Data: 10-02-2004 Fonte: "Notizie Est"
Autore: Jimmy Milanese

N.E. BALCANI #758 - CROAZIA/UE
10 febbraio 2004


PROVE GENERALI PER UNA UNIONE PIÙ "POLITICA" E MENO "ECONOMICA"
di Jimmy Milanese

Con l'incontro della "Quadrilaterale" il governo croato è stato riportato al tavolo della mediazione internazionale nel processo di adesione all'UE


E' noto come l'Unione Europea sia considerata tanto un gigante economico, quanto un nano politico. Se con l'entrata in vigore della Moneta Unica questa considerazione perde parzialmente di validità (il batter moneta è stata per secoli una assoluta prerogativa politica degli Stati), è nell'istituzione di vincoli formali e informali nei rapporti tra stati membri e potenziali candidati che la natura "politica" dell'Unione emerge. Al cosiddetto "processo di Europeizzazione" delle politiche pubbliche dei paesi membri e dei futuri candidati (ovvero, l'influenza sui vari processi decisionali e implementativi nazionali derivante dal processo di integrazione comunitaria), si somma un crescente, seppur disordinato, processo di interdipendenza tra gli stessi, nei rapporti di politica estera.
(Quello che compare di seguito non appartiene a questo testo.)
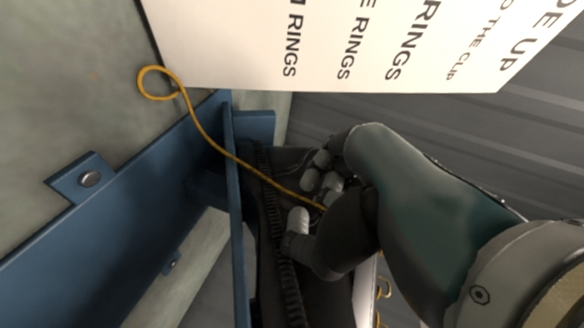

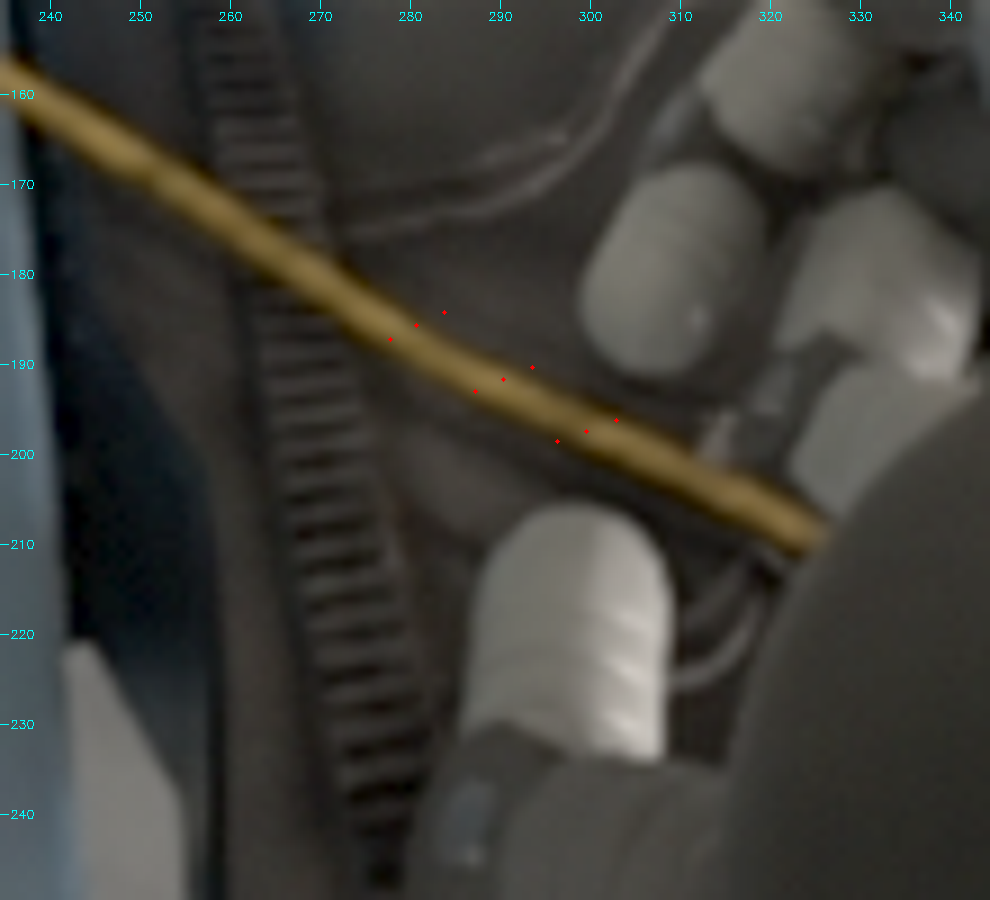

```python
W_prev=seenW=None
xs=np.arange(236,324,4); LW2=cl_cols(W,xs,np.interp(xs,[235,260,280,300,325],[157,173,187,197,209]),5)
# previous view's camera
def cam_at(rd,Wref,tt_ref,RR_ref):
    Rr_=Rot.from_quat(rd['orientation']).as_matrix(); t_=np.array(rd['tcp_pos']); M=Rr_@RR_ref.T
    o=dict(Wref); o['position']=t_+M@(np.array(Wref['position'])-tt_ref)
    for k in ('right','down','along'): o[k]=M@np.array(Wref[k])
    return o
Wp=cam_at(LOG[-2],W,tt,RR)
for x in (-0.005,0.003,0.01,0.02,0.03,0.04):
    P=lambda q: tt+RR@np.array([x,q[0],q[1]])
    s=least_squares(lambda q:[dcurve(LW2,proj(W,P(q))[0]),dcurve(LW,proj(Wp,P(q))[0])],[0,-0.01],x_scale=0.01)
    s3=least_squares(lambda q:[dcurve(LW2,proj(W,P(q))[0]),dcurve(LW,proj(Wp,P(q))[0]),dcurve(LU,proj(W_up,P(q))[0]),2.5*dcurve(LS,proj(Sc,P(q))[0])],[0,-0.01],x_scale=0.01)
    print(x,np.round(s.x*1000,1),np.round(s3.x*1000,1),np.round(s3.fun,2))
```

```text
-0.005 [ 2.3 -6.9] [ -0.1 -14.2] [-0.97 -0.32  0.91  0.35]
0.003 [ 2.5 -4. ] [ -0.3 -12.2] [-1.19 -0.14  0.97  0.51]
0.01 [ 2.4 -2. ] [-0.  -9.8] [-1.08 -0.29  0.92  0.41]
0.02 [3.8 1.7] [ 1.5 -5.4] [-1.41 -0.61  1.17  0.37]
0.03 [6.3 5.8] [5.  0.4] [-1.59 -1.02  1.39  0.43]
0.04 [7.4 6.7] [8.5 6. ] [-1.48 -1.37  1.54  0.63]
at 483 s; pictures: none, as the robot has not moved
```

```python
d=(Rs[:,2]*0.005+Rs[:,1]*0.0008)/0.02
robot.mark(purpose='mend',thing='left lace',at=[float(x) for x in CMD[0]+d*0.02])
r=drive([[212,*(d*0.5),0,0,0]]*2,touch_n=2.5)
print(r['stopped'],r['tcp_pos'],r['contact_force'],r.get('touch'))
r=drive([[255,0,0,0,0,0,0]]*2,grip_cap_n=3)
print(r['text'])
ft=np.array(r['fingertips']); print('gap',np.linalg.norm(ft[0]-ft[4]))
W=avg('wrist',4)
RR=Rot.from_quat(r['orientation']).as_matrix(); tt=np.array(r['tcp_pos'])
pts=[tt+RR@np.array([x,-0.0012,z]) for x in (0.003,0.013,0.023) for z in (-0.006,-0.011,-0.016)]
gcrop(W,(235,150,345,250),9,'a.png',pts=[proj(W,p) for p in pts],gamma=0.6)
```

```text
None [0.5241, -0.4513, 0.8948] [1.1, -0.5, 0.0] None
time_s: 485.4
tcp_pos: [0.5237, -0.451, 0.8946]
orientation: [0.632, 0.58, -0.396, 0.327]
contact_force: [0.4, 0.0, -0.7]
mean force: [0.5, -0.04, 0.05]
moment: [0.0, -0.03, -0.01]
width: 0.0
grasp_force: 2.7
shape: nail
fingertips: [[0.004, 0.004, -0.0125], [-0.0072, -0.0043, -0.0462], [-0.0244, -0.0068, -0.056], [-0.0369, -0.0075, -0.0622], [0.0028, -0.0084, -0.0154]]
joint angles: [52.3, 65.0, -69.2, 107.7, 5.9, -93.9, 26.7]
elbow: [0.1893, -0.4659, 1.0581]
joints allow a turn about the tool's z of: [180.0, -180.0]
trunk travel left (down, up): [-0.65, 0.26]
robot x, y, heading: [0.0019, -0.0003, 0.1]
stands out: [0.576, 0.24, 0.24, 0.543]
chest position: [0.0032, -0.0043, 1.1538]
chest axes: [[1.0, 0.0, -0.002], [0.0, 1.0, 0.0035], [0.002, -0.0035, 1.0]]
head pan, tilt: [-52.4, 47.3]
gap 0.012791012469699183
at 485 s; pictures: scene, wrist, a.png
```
Prova ne è il recente incontro della "Quadrilaterale" (Croazia, Italia, Slovenia, Ungheria), nella suggestiva cornice del castello di Brdo a Nord di Lubiana, in cui il "peso politico" dell'Unione Europea ha riportato il governo croato al tavolo della mediazione internazionale, dopo la decisione di istituire unilateralmente una "zona ecologico-ittica" (che entrerà in vigore tra dieci mesi) e il rifiuto di aprire un tavolo negoziale sulle questioni dei beni degli esuli italiani e sulla ben più intricata vicenda della definizione dei confini sia con l'Italia (fondo marino) sia con la Slovenia (acque territoriali nel golfo di Pirano).
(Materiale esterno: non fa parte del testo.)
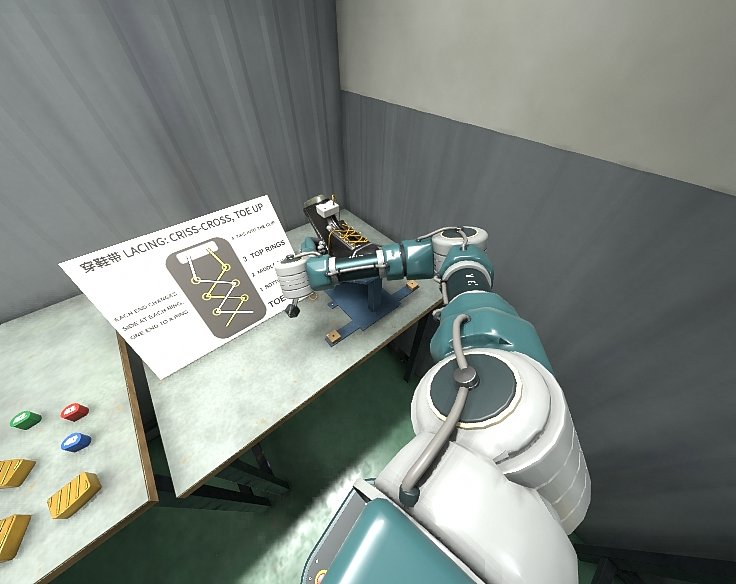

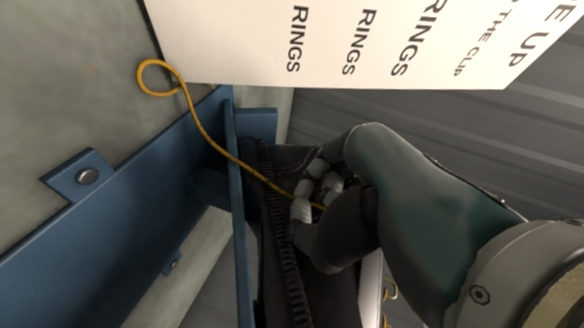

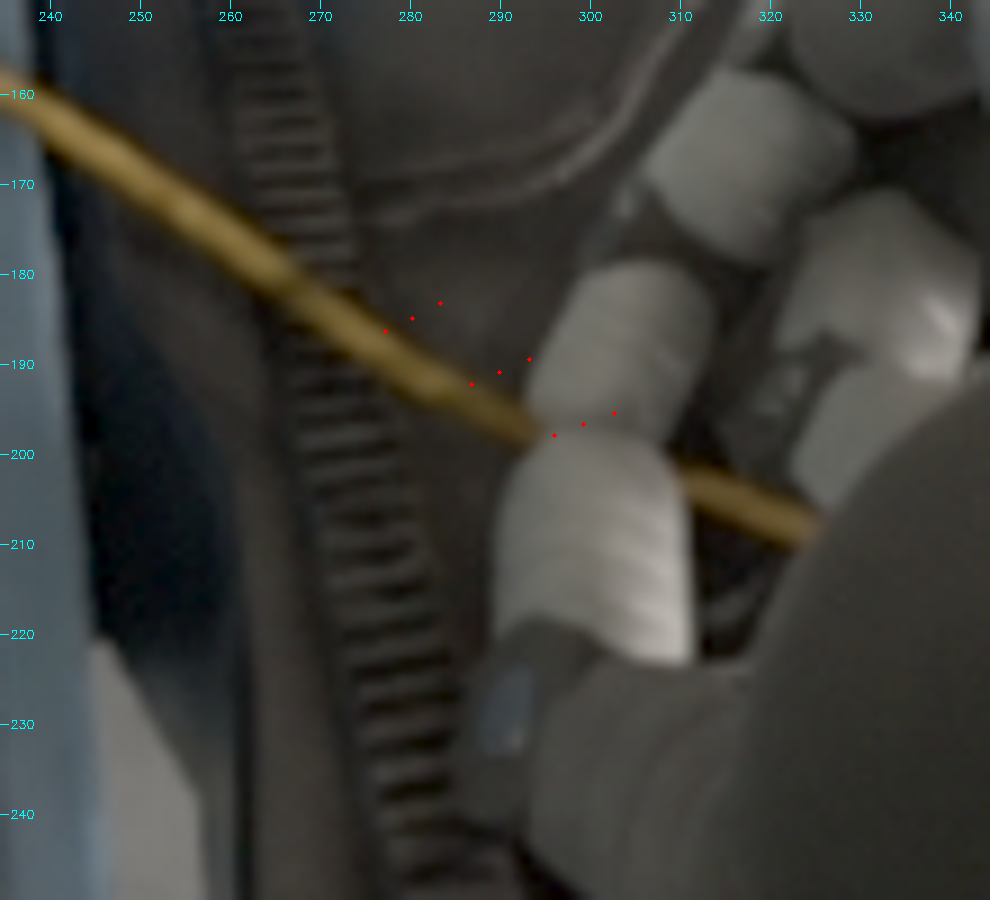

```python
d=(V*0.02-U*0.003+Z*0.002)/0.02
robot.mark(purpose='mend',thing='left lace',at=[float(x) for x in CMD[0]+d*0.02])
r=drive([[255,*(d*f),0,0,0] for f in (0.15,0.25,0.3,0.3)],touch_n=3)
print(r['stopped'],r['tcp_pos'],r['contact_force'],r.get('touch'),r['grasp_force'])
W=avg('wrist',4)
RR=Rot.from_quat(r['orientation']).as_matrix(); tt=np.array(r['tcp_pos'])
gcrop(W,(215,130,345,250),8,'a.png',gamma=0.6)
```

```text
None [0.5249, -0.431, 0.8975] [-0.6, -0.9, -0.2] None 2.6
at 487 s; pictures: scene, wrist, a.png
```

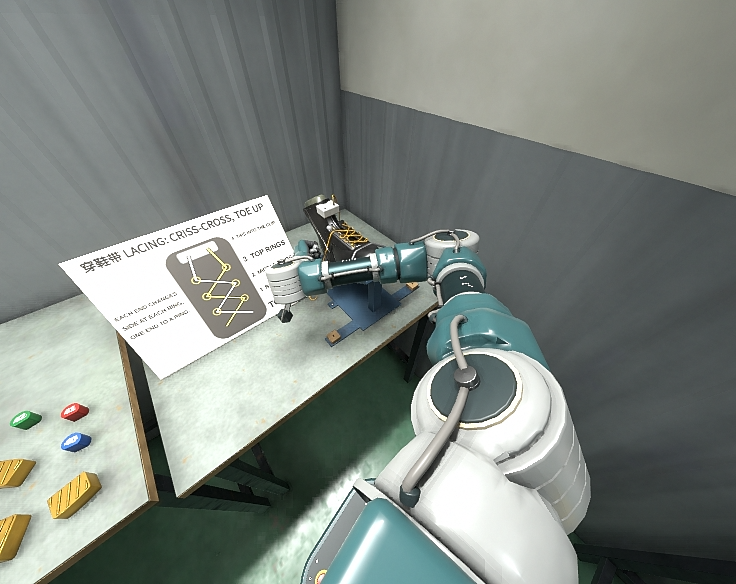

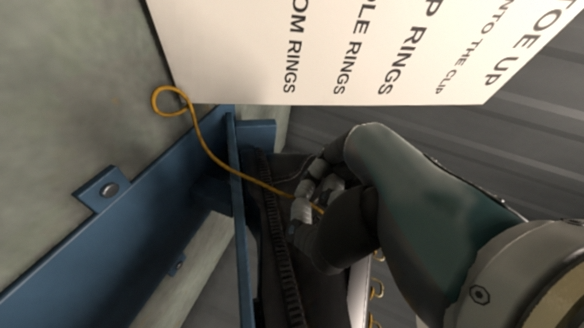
Solo qualche giorno prima dell'incontro di venerdì 30 gennaio, nel corso di una interrogazione parlamentare richiesta da alcuni deputati del Sabor, il Primo Ministro croato Ivo Sanader rassicurava i membri del governo di coalizione guidato dal partito Hdz, sulla posizione che la Croazia avrebbe tenuto nei confronti dell'Italia, la cui Camera dei deputati tarda a ratificare il Trattato di associazione e di stabilizzazione della Croazia all'Unione Europea per via delle sopra citate questioni. Sanader affermava che avrebbe chiesto all'Italia di ratificare il Trattato senza "porre ulteriori condizioni". Ritenendo la posizione italiana ingiustificata, e in contrasto con quella della maggioranza degli altri paesi membri (Olanda e Gran Bretagna hanno posto la loro pregiudiziale sulla ratifica del Trattato, fino a quando la Croazia non dimostrerà maggiore collaborazione con il Tribunale Internazionale dell'Aja, e provvederà alla consegna del generale latitante Ante Gotovina, ricercato per crimini di guerra), Sanader ha espresso una forte critica nei confronti delle richieste italiane, il cui accoglimento avrebbe accelerato la ratifica del Trattato. Nella stessa occasione, Sanader dichiarava il suo pieno sostegno all'istituzione della zona ecologico-ittica, sostenendo la conformità della stessa al diritto internazionale e più precisamente al Trattato internazionale siglato nel 1982 presso le Nazioni Unite, in materia di confini e sfruttamento delle acque extraterritoriali.

Grazie alla intermediazione del Presidente del Consiglio italiano Silvio Berlusconi, e al rafforzamento dell'asse Roma-Lubiana, al vertice di Brdo il governo croato ha dovuto rivedere le sue posizioni, nel nome di quel dialogo costruttivo contrario a qualsiasi decisione unilaterale. Il Premier italiano ha quindi offerto al governo croato la convocazione immediata di un tavolo di mediazione a livello di sottosegretari agli Esteri, sulle questioni relative al mare Adriatico. Se il Presidente Sanader si è visto praticamente costretto ad accettare il dialogo multilaterale, elemento essenziale per il funzionamento dell'Unione Europea stessa, alla quale la Croazia si è largamente dichiarata favorevole, dal canto suo il governo targato Hdz non intende rinunciare alla proclamazione della zona ecologico-ittica, provvedimento varato dal precedente governo Racan, e fortemente sostenuto dall'attuale coalizione di governo.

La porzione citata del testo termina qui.